XHEX-FM
- Culiacán, Sinaloa; Mexico;
- Frequency: 88.7 MHz
- Branding: Radio Fórmula

Programming
- Format: News/talk

Ownership
- Owner: Grupo Fórmula; (Transmisora Regional Radio Fórmula, S.A. de C.V.);

History
- First air date: May 2, 1963 (concession)

Technical information
- Licensing authority: CRT
- Class: B1
- ERP: 25 kW
- HAAT: 66.64 m (218.6 ft)
- Transmitter coordinates: 24°48′53″N 107°27′22″W﻿ / ﻿24.81472°N 107.45611°W

Links
- Webcast: Listen live
- Website: radioformulaculiacan.com

= XHEX-FM =

Radio station in Culiacán, Sinaloa, Mexico

XHEX-FM is a radio station on 88.7 FM in Culiacán, Sinaloa, Mexico.
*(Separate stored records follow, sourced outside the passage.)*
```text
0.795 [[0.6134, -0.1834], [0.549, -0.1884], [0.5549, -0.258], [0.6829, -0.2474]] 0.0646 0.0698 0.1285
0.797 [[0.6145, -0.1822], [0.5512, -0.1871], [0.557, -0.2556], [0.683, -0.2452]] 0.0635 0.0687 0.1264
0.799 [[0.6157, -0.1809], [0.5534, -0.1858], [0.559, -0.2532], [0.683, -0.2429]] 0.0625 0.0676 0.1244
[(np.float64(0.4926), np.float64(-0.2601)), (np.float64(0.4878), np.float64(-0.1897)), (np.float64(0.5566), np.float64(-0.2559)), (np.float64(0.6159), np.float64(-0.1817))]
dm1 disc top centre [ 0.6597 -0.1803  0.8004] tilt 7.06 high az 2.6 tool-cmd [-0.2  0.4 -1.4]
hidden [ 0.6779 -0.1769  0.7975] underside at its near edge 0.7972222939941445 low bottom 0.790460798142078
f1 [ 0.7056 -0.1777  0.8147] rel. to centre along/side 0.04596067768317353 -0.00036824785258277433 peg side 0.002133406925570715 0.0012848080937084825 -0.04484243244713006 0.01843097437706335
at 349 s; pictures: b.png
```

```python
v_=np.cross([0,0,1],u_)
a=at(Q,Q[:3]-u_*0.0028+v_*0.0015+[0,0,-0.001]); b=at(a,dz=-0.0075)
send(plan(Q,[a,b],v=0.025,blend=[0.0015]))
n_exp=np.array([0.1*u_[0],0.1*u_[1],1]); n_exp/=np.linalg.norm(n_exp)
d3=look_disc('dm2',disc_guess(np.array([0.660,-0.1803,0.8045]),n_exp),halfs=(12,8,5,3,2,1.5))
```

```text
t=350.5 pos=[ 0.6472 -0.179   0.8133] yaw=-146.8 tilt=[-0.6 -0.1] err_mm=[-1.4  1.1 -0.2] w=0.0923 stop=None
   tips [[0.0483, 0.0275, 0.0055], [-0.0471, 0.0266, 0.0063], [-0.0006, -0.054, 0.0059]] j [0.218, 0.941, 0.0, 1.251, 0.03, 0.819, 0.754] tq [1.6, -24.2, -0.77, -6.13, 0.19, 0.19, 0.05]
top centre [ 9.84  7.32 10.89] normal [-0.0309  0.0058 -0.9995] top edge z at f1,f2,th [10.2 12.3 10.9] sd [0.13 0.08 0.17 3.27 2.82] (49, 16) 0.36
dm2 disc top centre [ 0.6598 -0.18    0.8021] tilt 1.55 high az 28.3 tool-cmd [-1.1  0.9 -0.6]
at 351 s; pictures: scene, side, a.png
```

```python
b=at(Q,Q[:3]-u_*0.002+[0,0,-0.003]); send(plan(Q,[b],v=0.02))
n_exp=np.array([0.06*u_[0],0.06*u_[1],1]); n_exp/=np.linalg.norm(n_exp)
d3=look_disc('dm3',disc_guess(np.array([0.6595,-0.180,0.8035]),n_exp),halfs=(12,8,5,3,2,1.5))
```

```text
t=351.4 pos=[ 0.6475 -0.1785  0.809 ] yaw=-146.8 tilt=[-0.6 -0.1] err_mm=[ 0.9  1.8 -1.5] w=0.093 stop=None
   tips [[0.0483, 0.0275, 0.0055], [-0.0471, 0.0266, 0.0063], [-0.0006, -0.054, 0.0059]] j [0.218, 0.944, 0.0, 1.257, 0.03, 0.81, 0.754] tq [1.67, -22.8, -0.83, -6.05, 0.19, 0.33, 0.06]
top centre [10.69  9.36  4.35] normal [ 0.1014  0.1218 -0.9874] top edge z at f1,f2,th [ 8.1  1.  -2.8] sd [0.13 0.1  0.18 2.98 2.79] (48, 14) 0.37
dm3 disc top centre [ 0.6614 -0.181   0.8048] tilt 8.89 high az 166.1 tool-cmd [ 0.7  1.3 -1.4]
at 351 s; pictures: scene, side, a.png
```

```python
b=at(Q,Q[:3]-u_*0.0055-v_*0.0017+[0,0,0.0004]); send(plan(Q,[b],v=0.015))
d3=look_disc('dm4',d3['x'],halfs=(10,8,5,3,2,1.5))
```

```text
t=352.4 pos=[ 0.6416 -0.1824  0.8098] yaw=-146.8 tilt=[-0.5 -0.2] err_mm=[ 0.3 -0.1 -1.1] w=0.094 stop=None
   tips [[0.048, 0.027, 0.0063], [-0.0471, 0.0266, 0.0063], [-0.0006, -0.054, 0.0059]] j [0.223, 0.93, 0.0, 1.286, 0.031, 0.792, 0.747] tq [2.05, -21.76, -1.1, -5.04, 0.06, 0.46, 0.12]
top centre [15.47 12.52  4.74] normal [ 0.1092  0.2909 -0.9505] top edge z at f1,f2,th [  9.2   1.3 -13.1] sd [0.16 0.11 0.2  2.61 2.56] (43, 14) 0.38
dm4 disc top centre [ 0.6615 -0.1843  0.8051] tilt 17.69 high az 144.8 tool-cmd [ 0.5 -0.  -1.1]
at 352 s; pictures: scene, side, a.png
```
It is owned by Radio Fórmula and carries its news and talk programming.

==History==
XEEX-AM received its concession on May 2, 1963. It was owned by Martín Larios León and operated with 250 watts on 1400 kHz from facilities in El Dorado. By the 1980s, XEEX had moved to Culiacán proper and ramped up power to 1,000 watts. It was sold to Radio XEEX in 1993—during which time it moved to 1230 kHz—and to Fórmula in 2000. The station also migrated to FM in 2010.